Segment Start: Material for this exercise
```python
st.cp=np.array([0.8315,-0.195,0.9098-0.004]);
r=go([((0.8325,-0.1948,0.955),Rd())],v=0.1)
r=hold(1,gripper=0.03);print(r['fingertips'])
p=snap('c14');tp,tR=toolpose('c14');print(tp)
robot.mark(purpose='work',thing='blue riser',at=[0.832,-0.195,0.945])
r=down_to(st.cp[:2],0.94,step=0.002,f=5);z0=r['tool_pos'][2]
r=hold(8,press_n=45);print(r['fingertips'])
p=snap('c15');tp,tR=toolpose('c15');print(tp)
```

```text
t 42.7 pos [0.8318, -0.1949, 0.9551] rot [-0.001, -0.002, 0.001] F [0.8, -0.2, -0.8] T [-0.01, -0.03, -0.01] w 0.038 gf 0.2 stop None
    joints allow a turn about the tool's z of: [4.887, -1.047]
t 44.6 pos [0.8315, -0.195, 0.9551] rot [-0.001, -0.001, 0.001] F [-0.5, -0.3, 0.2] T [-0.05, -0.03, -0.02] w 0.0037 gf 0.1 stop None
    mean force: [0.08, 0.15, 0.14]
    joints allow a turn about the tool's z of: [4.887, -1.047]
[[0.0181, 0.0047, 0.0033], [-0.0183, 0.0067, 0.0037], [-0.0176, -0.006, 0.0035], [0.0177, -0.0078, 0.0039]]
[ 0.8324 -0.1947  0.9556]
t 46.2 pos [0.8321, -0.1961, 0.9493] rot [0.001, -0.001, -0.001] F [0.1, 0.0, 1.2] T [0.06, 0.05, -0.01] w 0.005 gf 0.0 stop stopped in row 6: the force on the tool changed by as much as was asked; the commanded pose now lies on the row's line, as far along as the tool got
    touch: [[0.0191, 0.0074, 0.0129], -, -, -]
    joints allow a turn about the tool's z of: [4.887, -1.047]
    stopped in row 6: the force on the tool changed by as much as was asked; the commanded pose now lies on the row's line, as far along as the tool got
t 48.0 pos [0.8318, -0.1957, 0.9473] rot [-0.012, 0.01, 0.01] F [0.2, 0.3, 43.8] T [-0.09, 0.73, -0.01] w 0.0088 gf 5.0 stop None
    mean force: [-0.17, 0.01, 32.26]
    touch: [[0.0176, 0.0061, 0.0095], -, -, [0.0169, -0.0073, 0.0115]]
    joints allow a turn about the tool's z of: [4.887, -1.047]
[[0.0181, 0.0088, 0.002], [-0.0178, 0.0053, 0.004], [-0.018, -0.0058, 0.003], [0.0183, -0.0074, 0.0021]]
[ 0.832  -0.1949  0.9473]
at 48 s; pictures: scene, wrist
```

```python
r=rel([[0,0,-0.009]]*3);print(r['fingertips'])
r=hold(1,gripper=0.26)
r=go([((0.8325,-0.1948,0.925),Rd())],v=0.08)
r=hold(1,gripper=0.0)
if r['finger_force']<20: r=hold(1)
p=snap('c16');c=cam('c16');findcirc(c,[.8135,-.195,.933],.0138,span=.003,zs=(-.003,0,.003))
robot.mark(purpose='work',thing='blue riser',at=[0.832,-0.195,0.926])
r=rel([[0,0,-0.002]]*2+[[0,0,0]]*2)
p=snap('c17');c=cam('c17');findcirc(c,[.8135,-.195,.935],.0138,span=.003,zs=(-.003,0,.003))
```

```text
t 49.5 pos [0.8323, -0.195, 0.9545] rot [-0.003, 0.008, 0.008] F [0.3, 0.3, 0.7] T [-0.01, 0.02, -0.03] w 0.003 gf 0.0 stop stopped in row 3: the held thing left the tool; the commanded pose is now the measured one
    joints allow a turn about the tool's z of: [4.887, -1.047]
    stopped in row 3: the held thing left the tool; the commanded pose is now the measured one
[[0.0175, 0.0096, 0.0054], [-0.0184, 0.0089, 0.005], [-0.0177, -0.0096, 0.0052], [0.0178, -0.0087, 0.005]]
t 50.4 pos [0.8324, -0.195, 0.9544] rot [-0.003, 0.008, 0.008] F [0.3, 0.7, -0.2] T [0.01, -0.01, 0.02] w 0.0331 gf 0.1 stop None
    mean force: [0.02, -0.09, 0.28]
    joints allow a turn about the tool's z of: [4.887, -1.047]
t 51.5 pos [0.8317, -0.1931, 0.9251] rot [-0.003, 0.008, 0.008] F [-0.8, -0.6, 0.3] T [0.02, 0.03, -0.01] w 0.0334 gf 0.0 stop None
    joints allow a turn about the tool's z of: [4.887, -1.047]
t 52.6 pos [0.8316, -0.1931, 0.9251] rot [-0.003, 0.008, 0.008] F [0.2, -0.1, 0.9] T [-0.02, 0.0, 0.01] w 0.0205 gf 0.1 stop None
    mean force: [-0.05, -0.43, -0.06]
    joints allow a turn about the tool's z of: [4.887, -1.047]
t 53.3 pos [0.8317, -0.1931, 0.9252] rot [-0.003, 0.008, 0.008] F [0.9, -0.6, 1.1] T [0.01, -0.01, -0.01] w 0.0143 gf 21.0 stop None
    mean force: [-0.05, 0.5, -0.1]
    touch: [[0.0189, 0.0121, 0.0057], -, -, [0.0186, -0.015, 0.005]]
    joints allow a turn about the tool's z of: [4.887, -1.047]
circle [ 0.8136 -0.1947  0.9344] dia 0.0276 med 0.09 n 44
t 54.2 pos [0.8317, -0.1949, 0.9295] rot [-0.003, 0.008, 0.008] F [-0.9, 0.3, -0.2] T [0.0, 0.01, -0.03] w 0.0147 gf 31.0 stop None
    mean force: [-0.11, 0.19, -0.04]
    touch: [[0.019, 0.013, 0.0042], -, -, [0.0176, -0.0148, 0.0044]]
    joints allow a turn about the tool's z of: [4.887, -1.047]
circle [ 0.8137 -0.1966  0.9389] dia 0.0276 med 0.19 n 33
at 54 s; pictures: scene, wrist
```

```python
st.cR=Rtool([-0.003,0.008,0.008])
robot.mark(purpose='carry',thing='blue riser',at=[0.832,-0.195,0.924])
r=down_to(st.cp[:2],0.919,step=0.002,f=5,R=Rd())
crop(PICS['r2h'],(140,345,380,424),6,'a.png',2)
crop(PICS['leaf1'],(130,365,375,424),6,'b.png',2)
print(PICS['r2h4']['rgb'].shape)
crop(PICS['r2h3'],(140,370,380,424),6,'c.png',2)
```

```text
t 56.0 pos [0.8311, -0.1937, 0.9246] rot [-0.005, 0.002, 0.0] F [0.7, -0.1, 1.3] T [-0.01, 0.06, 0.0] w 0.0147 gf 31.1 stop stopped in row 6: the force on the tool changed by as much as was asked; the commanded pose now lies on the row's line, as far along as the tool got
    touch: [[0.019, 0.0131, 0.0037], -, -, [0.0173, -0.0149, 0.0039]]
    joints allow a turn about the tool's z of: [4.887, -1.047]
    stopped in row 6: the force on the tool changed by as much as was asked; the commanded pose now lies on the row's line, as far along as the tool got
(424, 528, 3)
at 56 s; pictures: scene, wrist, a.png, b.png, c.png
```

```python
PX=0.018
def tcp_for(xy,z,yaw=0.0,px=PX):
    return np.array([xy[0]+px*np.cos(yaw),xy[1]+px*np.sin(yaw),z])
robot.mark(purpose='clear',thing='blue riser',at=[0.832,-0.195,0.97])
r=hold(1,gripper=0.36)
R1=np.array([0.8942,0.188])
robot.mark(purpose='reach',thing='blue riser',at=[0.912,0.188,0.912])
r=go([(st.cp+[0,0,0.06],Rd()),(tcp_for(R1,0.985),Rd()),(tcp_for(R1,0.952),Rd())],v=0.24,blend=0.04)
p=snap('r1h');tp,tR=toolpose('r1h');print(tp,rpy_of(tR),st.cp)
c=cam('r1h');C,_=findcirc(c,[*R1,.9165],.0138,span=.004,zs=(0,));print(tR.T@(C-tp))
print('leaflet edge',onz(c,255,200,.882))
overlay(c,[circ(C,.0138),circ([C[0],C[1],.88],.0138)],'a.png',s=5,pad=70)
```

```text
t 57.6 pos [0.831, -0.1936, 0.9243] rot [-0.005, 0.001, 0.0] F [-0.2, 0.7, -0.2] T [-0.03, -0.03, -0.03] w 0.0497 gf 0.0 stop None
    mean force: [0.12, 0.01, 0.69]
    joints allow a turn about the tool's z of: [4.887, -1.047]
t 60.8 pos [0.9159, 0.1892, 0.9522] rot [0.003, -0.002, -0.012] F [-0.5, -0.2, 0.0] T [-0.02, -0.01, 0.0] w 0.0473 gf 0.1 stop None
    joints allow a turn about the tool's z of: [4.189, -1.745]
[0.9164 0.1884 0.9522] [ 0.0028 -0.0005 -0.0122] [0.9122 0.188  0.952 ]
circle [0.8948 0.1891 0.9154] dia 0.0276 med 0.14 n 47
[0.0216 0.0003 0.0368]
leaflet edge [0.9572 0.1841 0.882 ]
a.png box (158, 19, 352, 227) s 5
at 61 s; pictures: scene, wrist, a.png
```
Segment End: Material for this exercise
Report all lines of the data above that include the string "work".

robot.mark(purpose='work',thing='blue riser',at=[0.832,-0.195,0.945])
robot.mark(purpose='work',thing='blue riser',at=[0.832,-0.195,0.926])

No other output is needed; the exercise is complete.